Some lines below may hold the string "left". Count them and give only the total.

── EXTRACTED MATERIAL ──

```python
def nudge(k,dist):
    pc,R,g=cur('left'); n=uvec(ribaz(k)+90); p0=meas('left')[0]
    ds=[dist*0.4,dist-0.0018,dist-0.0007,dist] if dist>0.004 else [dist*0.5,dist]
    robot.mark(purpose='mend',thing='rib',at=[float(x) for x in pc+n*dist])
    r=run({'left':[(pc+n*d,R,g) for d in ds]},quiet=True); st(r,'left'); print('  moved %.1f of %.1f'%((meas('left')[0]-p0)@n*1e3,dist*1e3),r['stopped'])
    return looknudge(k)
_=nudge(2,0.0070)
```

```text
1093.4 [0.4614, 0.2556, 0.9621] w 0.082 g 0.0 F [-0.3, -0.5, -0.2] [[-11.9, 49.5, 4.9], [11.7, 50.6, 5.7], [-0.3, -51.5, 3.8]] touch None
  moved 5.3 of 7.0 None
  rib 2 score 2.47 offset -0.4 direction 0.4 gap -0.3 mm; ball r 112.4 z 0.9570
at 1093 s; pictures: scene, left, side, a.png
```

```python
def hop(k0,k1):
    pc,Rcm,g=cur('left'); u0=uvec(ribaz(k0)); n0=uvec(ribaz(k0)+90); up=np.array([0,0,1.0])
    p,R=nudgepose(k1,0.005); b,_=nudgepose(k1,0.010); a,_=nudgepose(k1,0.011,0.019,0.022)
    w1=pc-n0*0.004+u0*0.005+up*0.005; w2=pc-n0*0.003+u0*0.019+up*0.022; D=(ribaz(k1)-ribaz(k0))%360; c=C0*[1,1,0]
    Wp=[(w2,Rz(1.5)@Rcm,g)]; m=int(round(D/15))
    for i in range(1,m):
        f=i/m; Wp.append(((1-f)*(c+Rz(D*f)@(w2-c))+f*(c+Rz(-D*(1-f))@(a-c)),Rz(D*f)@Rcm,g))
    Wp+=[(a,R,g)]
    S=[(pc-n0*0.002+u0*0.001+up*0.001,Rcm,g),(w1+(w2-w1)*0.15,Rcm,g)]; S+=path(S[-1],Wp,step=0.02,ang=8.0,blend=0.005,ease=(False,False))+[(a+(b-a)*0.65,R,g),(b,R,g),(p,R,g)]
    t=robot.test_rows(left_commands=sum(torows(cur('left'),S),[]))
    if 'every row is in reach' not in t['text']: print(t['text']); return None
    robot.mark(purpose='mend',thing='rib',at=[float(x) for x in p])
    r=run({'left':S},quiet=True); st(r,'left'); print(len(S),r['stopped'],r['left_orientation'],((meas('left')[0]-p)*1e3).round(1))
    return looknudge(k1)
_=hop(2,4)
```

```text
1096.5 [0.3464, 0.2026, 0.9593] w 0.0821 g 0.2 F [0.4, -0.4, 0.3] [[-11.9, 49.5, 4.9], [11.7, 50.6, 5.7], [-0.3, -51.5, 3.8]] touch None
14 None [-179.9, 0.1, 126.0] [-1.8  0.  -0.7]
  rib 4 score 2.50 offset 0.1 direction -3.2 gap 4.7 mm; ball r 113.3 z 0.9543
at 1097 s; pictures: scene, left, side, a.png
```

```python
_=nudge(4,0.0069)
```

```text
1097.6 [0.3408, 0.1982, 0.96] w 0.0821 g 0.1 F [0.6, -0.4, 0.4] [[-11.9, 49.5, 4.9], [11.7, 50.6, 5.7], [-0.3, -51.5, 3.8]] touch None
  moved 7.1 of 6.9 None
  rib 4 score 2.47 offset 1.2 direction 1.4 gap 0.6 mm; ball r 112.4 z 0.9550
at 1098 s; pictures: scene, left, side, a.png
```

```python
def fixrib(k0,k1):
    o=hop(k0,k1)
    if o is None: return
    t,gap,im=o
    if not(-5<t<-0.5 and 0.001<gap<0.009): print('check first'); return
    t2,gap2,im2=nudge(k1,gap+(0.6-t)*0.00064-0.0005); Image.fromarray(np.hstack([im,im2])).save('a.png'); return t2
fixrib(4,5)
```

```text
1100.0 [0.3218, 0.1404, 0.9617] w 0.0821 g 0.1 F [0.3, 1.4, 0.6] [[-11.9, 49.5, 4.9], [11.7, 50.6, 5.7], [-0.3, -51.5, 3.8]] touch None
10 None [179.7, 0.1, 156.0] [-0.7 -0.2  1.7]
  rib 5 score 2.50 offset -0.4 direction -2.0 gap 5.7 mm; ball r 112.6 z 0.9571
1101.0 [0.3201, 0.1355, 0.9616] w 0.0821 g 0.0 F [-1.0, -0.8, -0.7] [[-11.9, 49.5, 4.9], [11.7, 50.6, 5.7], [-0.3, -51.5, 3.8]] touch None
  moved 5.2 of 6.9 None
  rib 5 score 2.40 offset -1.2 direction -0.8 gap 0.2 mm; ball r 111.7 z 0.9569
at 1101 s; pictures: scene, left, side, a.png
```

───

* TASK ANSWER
9